The Book of Lies - Brad Meltzer [98]
With the turn of a key and a low thunk, the door opens, bathing us with warm air as we hop inside. I stare over my shoulder as we kick flecks of wet snow onto the wide welcome mat. The streets are empty. No one’s there. But it’s not until I turn around that I finally see exactly where we’ve run to.
The wide beige room has a World War II biplane hanging from the ceiling. Across the floor, there’re at least a dozen antique cars, including, according to a sign, a 1898 Winton Phaeton on loan from the Smithsonian. On the left, I see brochures and a donation box for the Crawford Auto-Aviation Museum.
“I thought this was a library,” my father says.
“We all share the building. Library’s down the hall, just past the gift shop,” the janitor explains as we take off. “By the way,” he calls out behind us, “welcome to the Western Reserve Historical Society!”

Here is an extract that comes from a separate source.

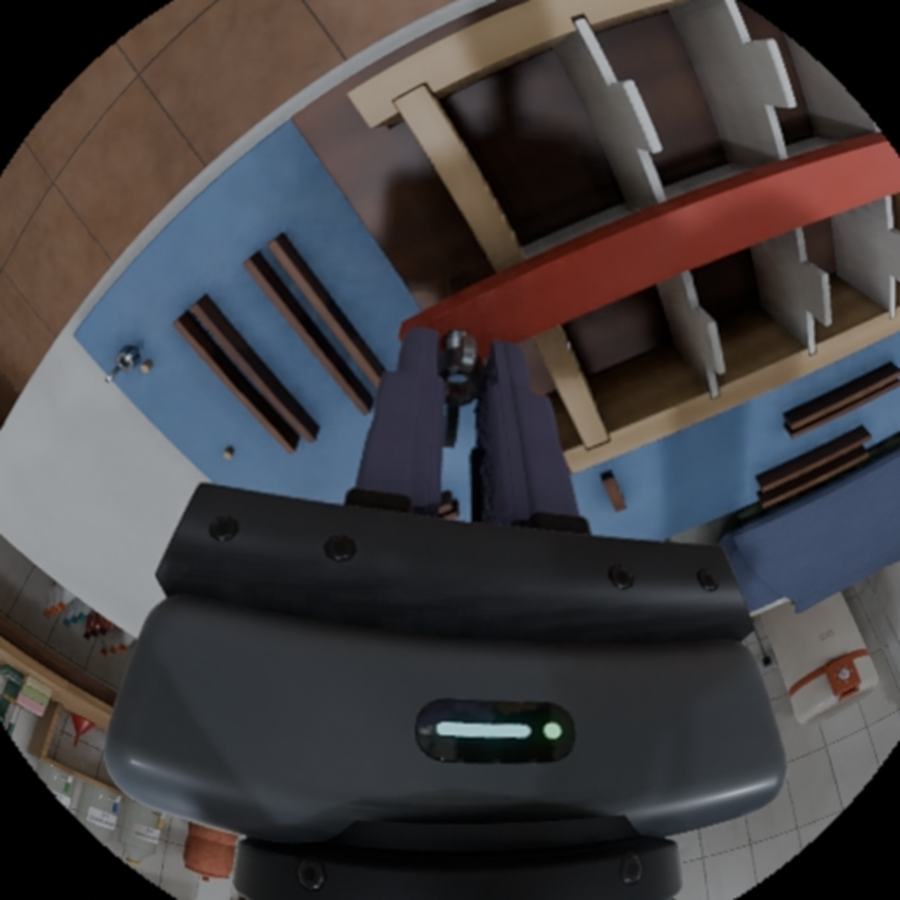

Two minutes later, the long narrow hall descends and winds around to a set of turnstiles that dumps us into a tall, breathtaking reading room filled with shelf after shelf stacked with volumes of old books.

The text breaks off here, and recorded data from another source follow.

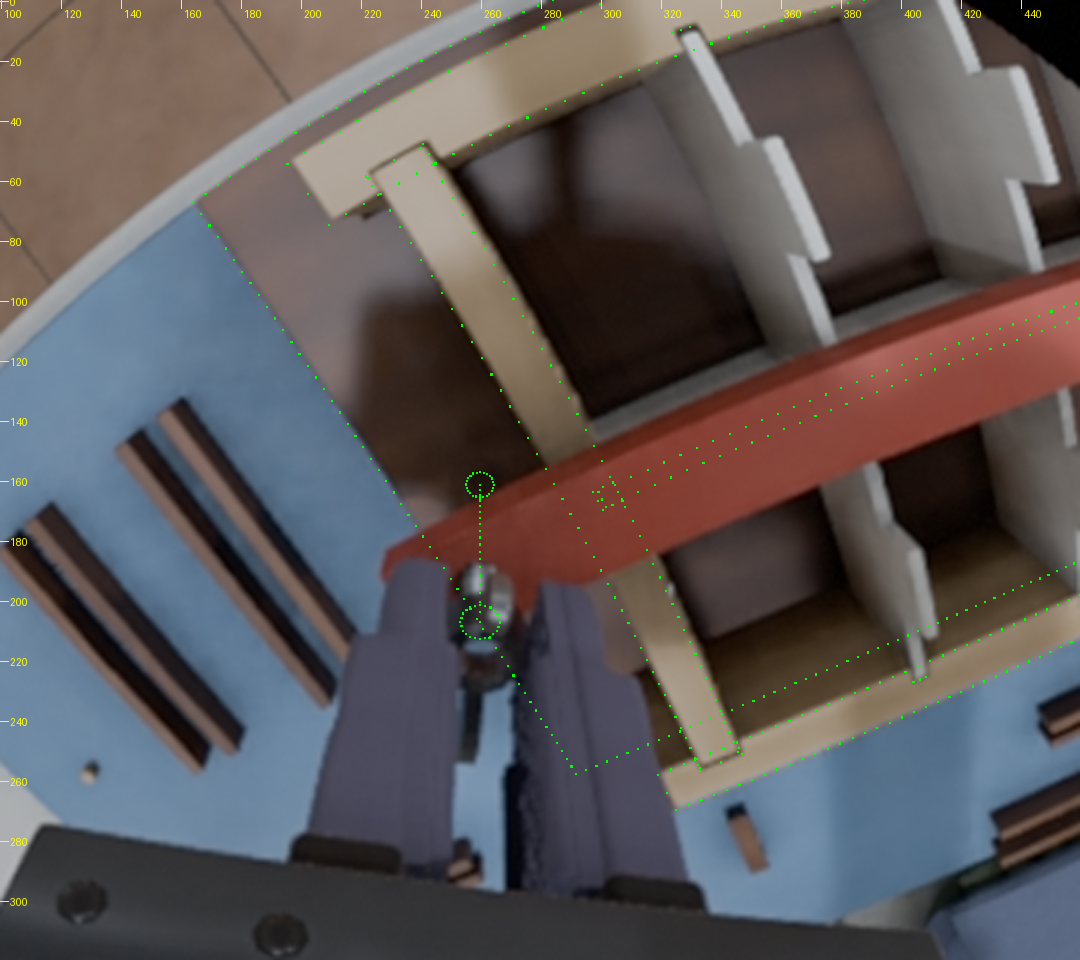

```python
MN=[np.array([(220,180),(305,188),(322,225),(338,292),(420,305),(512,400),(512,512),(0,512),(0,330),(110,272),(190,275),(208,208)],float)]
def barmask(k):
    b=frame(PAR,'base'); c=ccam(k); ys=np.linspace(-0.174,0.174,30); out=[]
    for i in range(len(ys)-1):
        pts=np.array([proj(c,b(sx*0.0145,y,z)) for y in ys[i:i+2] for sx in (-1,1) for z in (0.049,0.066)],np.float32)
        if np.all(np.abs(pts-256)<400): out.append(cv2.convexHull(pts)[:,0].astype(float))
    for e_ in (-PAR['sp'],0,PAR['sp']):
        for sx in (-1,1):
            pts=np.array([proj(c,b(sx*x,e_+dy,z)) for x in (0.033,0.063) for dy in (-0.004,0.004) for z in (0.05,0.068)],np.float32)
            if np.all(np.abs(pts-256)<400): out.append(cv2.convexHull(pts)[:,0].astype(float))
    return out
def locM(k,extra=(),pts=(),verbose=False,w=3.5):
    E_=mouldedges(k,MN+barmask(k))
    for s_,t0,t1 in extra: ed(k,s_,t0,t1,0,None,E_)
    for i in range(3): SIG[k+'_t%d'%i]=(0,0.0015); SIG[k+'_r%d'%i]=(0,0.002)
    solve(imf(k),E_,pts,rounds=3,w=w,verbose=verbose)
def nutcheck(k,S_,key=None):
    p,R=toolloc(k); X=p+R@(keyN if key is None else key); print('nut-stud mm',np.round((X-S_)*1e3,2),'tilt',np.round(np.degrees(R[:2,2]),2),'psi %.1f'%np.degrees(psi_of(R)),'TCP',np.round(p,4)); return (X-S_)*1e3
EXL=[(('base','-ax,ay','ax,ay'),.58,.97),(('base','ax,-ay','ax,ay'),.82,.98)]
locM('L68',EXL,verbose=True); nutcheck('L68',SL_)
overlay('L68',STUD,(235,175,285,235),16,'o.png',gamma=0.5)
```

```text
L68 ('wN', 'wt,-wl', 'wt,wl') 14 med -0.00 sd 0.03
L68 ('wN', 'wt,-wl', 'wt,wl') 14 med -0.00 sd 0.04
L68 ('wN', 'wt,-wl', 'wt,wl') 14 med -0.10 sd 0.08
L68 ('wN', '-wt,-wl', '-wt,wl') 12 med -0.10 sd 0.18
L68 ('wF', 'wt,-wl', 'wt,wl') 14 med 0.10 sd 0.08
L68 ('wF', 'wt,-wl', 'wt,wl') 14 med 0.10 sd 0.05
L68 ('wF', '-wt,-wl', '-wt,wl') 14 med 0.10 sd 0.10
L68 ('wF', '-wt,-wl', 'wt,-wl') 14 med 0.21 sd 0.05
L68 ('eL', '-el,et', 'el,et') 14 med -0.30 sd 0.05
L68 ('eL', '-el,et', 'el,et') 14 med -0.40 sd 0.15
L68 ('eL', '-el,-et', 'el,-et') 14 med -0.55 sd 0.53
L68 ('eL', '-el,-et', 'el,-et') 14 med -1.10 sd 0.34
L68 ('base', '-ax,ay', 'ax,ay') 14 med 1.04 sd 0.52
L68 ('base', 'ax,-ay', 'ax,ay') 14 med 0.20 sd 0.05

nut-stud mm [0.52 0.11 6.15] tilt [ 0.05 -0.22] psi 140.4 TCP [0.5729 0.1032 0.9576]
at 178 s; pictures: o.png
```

“Did Jacobs leave that door open again?” a lean thirtysomething with an argyle sweater asks on our left. He’s handsome, with crisp brown eyes, a pointy goatee, and (this could be a winner) a gold cross hanging from his neck. According to his name tag, he’s “Michael Johnson—Librarian.” “Sorry—we don’t open till nine,” he says.
I flash the ID, stepping close enough so he can read it. “How’d you like to help your government?”
63
They’re wrong,” Naomi said into her earpiece as she eased the steering wheel to the right and struggled to leave the three-lane roundabout that was filled with early morning traffic.
“Nomi, I know you had a head injury, but listen to me: Satellites aren’t wrong,” Scotty replied in her ear. “People are wrong. Rental car companies are wrong. But LoJack tracking systems hidden in some secret spot below a rental car? Never wrong.”
With a long honk of her horn, Naomi tried shoving her way past a silver minivan, but the van wouldn’t budge. “You think I don’t know the hell of morning carpool!?” Naomi screamed through her closed window. Ignoring her, the driver of the minivan pretended to scratch her head while giving Naomi the finger.
“I hope your kid has disciplinary problems!” Naomi shouted back, now making her second lap around the roundabout.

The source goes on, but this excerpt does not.